Introduction
Habituellement, les rapports de la République démocratique du Congo (RDC) avec ses richesses naturelles sont stigmatisés en mettant l'accent sur « le paradoxe de l'abondance ». Malgré ses riches gisements minéraux, ses sols fertiles et ses vastes forêts, la RDC continue d'être l'un des pays les plus pauvres du monde. L'exploitation industrielle des ressources, minières, forestières ou agro-industrielles, profite rarement, voire jamais, au grand nombre formé des pauvres. En fait, cette exploitation éloigne ces derniers de leurs terres et compromet du coup leurs moyens-mêmes de subsistance en restreignant leur accès aux ressources naturelles ou en polluant forcément leur environnement.
L'une des raisons en est l’irrégularité dans la mise en œuvre des politiques et l'application des lois. Sur papier, il existe des mécanismes garantissant aux locaux des bénéfices (limités) de l'exploitation industrielle et qui devraient éviter une destruction irréparable des écosystèmes dont ils dépendent. Cependant, dans la pratique, ces politiques sont rarement appliquées. Facilement corrompues, les autorités censées de veiller sur leur application ferment souvent les yeux. Ces mêmes autorités, avec les services de sécurité et même judiciaires, court-circuitent les initiatives des communautés et de la société civile de tenir les entreprises responsables pour leurs actes.

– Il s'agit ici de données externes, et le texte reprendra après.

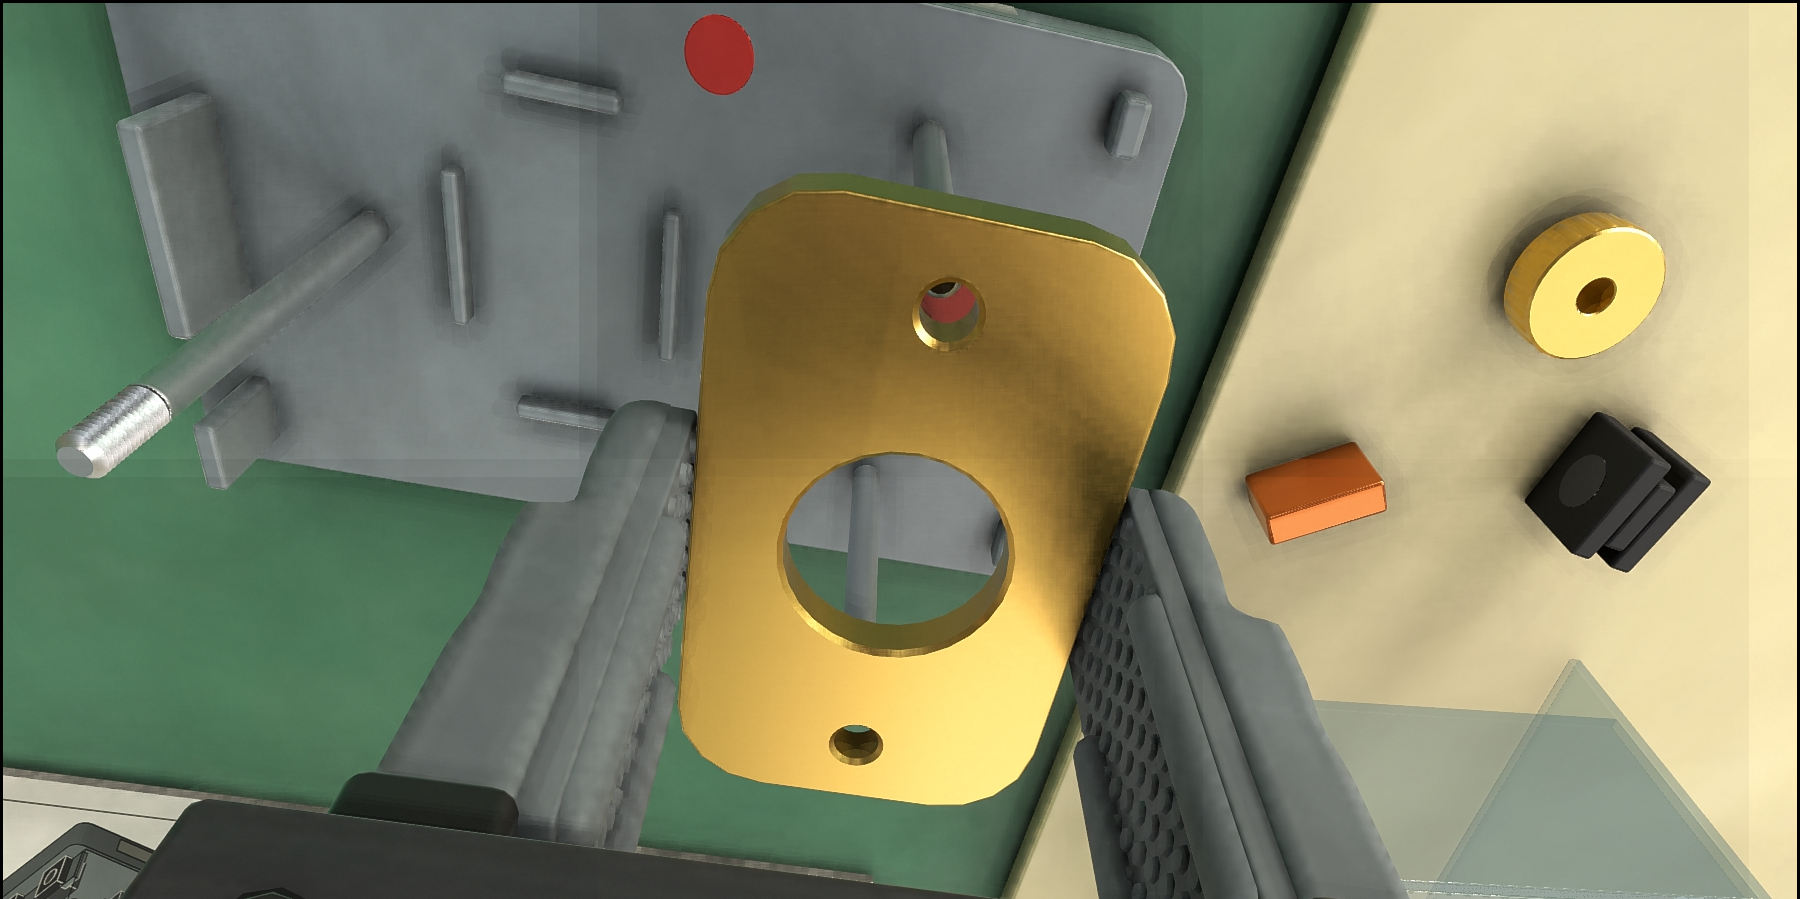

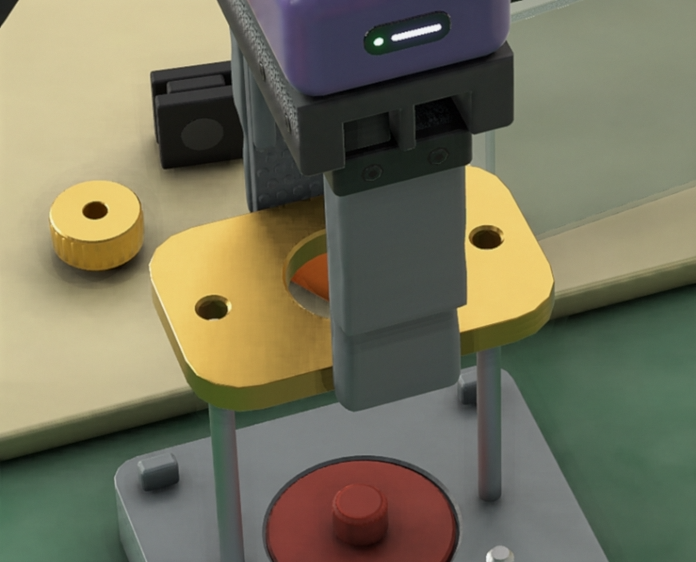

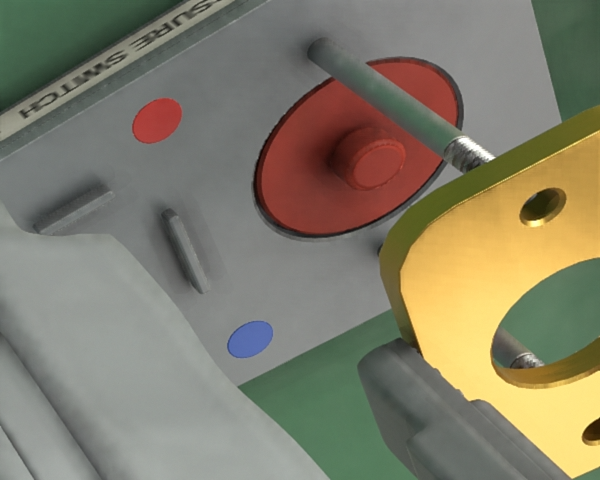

Autour des sites d'extraction des ressources, de nombreux intervenants s’activent dans d’efforts pour le respect des accords et cadres réglementaires, y compris en matière de protection de l'environnement. Ces acteurs comprennent certains dirigeants locaux, des membres d'organisations communautaires et de la société civile et des journalistes. Autour des projets miniers, les mineurs artisanaux se mobilisent souvent eux aussi, car ils voient leur source de revenus et mode de vivre menacée. Ces défenseurs se battent simultanément pour protéger leurs moyens de subsistance, leurs terres, et leurs écosystèmes. Ils dénoncent, selon les cas, des sociétés d'exploitation forestière opérant hors normes, des miniers non respectueux de l’environnement ou des agroalimentaires utilisant des pesticides toxiques.
Dans cette série de blogs, nous nous focalisons sur la lutte de ces défenseurs de l'environnement et des moyens de subsistance et sur les risques auxquels ils sont exposés. Ils sont souvent menacés par des collaborateurs d'entreprises, notamment des politiques et des agents des services étatiques, surtout de sécurité et judiciaire, dont le soutien a été « acheté ». Ils sont recherchés, arrêtés et parfois détenus sur base des fausses accusations, inventées de toutes pièces. Dans d’autres cas, ils sont mêlés en des conflits avec d'autres membres de leur communauté qui ont des avis différents face aux entreprises opérant dans leur environnement. Malgré ces dangers, ils continuent courageusement leur combat, espérant à un avenir meilleur pour leur descendance.
La série de blogs est basée sur des recherches de terrain menées autour des concessions minières, forestières et d'huile de palme dans le Nord-est de la RDC (provinces de la Tshopo et de l'Ituri) dans le cadre d'un projet financé par le British-Academy sur « les défenseurs de l'environnement et les atmosphères de violence » (SDP2/100278).